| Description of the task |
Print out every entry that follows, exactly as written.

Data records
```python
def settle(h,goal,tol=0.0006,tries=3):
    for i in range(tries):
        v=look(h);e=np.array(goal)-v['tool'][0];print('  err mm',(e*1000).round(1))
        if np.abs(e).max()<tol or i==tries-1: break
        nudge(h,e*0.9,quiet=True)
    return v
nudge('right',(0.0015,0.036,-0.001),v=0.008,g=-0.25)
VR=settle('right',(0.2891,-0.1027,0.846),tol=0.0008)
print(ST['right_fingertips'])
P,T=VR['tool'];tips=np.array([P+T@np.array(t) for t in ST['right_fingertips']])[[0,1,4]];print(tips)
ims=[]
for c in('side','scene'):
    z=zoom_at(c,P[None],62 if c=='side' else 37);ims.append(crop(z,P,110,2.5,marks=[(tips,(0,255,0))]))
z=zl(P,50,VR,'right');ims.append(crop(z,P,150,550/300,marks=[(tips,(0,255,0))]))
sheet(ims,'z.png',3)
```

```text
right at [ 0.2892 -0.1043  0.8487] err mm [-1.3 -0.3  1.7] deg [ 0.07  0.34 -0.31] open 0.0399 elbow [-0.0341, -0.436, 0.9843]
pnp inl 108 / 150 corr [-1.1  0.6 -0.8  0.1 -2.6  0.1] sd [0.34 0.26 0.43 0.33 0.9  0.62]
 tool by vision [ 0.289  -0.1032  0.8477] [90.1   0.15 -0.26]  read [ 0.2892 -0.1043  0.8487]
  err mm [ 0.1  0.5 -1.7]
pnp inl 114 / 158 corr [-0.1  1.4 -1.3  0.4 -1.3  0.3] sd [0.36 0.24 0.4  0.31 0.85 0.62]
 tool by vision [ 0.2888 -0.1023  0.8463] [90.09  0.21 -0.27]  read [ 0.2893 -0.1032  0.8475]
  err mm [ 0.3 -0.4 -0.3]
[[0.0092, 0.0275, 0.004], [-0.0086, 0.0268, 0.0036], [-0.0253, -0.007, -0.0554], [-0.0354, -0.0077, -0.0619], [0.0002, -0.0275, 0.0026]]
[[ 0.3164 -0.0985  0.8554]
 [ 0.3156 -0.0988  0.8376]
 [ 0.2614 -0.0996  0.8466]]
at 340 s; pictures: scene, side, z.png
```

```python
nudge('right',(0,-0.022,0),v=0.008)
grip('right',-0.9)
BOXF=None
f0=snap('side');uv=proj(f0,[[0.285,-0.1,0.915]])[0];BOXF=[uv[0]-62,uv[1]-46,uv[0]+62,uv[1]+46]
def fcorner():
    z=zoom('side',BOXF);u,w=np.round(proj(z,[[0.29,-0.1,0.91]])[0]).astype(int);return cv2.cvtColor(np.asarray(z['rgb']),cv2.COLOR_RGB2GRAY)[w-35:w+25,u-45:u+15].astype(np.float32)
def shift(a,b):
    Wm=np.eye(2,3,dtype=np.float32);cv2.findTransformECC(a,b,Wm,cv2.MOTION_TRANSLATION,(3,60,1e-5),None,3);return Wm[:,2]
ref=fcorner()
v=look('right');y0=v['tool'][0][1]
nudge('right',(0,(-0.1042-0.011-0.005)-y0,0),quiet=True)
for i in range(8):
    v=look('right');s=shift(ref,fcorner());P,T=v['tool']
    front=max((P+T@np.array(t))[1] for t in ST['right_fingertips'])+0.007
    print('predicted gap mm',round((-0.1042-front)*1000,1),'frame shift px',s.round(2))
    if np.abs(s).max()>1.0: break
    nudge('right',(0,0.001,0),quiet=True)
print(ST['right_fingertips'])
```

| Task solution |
```python
def settle(h,goal,tol=0.0006,tries=3):
    for i in range(tries):
        v=look(h);e=np.array(goal)-v['tool'][0];print('  err mm',(e*1000).round(1))
        if np.abs(e).max()<tol or i==tries-1: break
        nudge(h,e*0.9,quiet=True)
    return v
nudge('right',(0.0015,0.036,-0.001),v=0.008,g=-0.25)
VR=settle('right',(0.2891,-0.1027,0.846),tol=0.0008)
print(ST['right_fingertips'])
P,T=VR['tool'];tips=np.array([P+T@np.array(t) for t in ST['right_fingertips']])[[0,1,4]];print(tips)
ims=[]
for c in('side','scene'):
    z=zoom_at(c,P[None],62 if c=='side' else 37);ims.append(crop(z,P,110,2.5,marks=[(tips,(0,255,0))]))
z=zl(P,50,VR,'right');ims.append(crop(z,P,150,550/300,marks=[(tips,(0,255,0))]))
sheet(ims,'z.png',3)
```

```text
right at [ 0.2892 -0.1043  0.8487] err mm [-1.3 -0.3  1.7] deg [ 0.07  0.34 -0.31] open 0.0399 elbow [-0.0341, -0.436, 0.9843]
pnp inl 108 / 150 corr [-1.1  0.6 -0.8  0.1 -2.6  0.1] sd [0.34 0.26 0.43 0.33 0.9  0.62]
 tool by vision [ 0.289  -0.1032  0.8477] [90.1   0.15 -0.26]  read [ 0.2892 -0.1043  0.8487]
  err mm [ 0.1  0.5 -1.7]
pnp inl 114 / 158 corr [-0.1  1.4 -1.3  0.4 -1.3  0.3] sd [0.36 0.24 0.4  0.31 0.85 0.62]
 tool by vision [ 0.2888 -0.1023  0.8463] [90.09  0.21 -0.27]  read [ 0.2893 -0.1032  0.8475]
  err mm [ 0.3 -0.4 -0.3]
[[0.0092, 0.0275, 0.004], [-0.0086, 0.0268, 0.0036], [-0.0253, -0.007, -0.0554], [-0.0354, -0.0077, -0.0619], [0.0002, -0.0275, 0.0026]]
[[ 0.3164 -0.0985  0.8554]
 [ 0.3156 -0.0988  0.8376]
 [ 0.2614 -0.0996  0.8466]]
at 340 s; pictures: scene, side, z.png
```

```python
nudge('right',(0,-0.022,0),v=0.008)
grip('right',-0.9)
BOXF=None
f0=snap('side');uv=proj(f0,[[0.285,-0.1,0.915]])[0];BOXF=[uv[0]-62,uv[1]-46,uv[0]+62,uv[1]+46]
def fcorner():
    z=zoom('side',BOXF);u,w=np.round(proj(z,[[0.29,-0.1,0.91]])[0]).astype(int);return cv2.cvtColor(np.asarray(z['rgb']),cv2.COLOR_RGB2GRAY)[w-35:w+25,u-45:u+15].astype(np.float32)
def shift(a,b):
    Wm=np.eye(2,3,dtype=np.float32);cv2.findTransformECC(a,b,Wm,cv2.MOTION_TRANSLATION,(3,60,1e-5),None,3);return Wm[:,2]
ref=fcorner()
v=look('right');y0=v['tool'][0][1]
nudge('right',(0,(-0.1042-0.011-0.005)-y0,0),quiet=True)
for i in range(8):
    v=look('right');s=shift(ref,fcorner());P,T=v['tool']
    front=max((P+T@np.array(t))[1] for t in ST['right_fingertips'])+0.007
    print('predicted gap mm',round((-0.1042-front)*1000,1),'frame shift px',s.round(2))
    if np.abs(s).max()>1.0: break
    nudge('right',(0,0.001,0),quiet=True)
print(ST['right_fingertips'])
```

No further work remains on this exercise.